Джек изобразил жалкое подобие улыбки. Если это действительно так, все упрощается. Сам он жаловаться на Арчи не собирается. Зная, что сиделка вот-вот выпроводит Дэнни из палаты, он спросил:

– А что с матчем? Большой Джамбо в форме? Вы с Леоном сумеете управиться без меня?

Дэнни закряхтел: проведение боксерского матча он считал делом чести. Крушение этой затеи для него было равноценно утрате смысла жизни. Сейчас его беспокоила только головная боль, но он надеялся, что до дня проведения ответственной встречи на ринге она пройдет.

– Можешь не сомневаться, дружище! – заверил он. – Плохо лишь то, что не известно, кто будет драться с Джамбо. Но в таких делах приходится рисковать.

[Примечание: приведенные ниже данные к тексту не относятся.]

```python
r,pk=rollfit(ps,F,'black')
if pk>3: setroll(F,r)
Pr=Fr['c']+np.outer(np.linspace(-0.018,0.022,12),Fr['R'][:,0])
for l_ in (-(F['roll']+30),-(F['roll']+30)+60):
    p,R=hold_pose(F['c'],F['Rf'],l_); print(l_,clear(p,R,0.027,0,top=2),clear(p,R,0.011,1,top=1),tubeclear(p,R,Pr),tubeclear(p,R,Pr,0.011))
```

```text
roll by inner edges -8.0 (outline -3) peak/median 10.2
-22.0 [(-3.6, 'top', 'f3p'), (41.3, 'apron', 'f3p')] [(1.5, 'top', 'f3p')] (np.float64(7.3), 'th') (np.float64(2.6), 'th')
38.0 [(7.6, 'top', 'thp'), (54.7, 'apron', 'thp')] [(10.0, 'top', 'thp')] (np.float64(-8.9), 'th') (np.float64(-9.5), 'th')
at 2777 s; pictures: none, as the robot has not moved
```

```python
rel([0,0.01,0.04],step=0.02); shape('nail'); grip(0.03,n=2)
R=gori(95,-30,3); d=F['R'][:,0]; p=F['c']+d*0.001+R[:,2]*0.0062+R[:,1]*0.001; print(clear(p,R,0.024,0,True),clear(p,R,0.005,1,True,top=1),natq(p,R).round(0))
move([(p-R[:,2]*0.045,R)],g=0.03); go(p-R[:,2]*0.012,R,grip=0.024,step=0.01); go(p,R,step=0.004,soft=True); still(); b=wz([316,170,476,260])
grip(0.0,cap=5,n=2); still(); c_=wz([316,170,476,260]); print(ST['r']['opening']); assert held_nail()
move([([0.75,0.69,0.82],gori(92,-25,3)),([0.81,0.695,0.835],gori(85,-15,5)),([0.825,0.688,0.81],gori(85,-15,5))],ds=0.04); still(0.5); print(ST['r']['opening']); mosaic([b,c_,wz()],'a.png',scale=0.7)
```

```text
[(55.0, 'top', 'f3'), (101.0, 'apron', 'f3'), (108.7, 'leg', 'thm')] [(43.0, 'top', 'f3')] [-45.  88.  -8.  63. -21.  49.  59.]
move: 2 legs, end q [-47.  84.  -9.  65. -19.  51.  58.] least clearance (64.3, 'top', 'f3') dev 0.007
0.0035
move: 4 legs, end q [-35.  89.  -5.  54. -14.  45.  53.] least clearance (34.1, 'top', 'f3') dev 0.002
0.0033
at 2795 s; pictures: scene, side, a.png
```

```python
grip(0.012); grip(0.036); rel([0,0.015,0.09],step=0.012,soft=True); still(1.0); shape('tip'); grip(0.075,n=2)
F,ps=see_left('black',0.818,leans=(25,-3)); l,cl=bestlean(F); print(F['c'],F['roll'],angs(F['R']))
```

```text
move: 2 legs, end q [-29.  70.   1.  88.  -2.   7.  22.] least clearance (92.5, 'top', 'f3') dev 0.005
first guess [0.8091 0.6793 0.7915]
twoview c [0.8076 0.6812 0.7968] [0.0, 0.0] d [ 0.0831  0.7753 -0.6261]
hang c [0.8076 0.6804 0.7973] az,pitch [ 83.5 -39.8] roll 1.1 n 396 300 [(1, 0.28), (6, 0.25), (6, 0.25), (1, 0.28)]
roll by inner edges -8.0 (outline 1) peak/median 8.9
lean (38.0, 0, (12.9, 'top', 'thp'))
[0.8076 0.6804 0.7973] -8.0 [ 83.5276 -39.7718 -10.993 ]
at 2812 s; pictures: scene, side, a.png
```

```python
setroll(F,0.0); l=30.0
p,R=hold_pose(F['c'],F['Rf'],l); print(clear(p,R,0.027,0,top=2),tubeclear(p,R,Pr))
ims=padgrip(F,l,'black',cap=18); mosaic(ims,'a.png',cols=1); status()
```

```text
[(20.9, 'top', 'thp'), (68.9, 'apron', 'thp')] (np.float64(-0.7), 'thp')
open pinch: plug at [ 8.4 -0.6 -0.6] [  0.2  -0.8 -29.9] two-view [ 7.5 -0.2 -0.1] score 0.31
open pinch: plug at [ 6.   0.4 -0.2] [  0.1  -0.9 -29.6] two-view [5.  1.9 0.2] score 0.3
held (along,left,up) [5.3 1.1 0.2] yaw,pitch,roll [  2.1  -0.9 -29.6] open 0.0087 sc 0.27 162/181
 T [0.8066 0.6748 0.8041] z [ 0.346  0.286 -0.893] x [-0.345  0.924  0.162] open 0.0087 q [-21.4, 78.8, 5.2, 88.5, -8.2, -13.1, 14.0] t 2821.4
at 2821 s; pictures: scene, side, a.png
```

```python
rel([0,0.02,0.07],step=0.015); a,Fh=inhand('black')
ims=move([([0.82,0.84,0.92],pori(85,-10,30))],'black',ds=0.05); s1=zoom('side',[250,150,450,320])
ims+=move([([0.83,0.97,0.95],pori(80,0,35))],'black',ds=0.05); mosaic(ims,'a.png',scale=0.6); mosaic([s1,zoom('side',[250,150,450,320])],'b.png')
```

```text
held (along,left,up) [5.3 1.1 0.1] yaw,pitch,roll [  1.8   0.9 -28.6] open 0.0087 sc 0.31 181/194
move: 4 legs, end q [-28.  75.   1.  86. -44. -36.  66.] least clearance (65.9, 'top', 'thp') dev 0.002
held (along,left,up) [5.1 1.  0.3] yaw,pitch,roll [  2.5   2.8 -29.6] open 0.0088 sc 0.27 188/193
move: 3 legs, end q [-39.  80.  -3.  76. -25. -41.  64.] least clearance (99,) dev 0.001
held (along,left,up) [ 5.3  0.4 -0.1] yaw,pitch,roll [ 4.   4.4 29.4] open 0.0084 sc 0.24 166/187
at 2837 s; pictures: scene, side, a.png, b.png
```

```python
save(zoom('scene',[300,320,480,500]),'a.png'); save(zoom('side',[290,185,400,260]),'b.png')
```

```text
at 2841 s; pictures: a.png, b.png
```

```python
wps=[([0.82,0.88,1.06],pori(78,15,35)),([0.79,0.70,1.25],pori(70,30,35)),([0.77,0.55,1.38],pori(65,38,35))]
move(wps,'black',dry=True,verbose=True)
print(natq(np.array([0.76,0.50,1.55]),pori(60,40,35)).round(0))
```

Джек хмыкнул в знак согласия. Силы быстро оставляли его, хотелось спать, и как можно дольше. Подавив зевоту, он с горечью промолвил:

– Жаль, что не выйдет на ринг Зак. Без него эта встреча вряд ли принесет нам доход. Ведь, затевая ее, я рассчитывал на его участие. На Большом Джамбо мы ничего не выиграем. Скорее, потеряем. Да и время для матча выбрано неудачно. Накануне коронации вряд ли найдется много желающих участвовать в тотализаторе. Меня предупреждал об этом Леон. Он сказал, что люди уже с вечера пойдут занимать места напротив Вестминстерского аббатства. Только законченный идиот мог назначить встречу на такой день! Определенно организатору матча совсем отшибло мозги.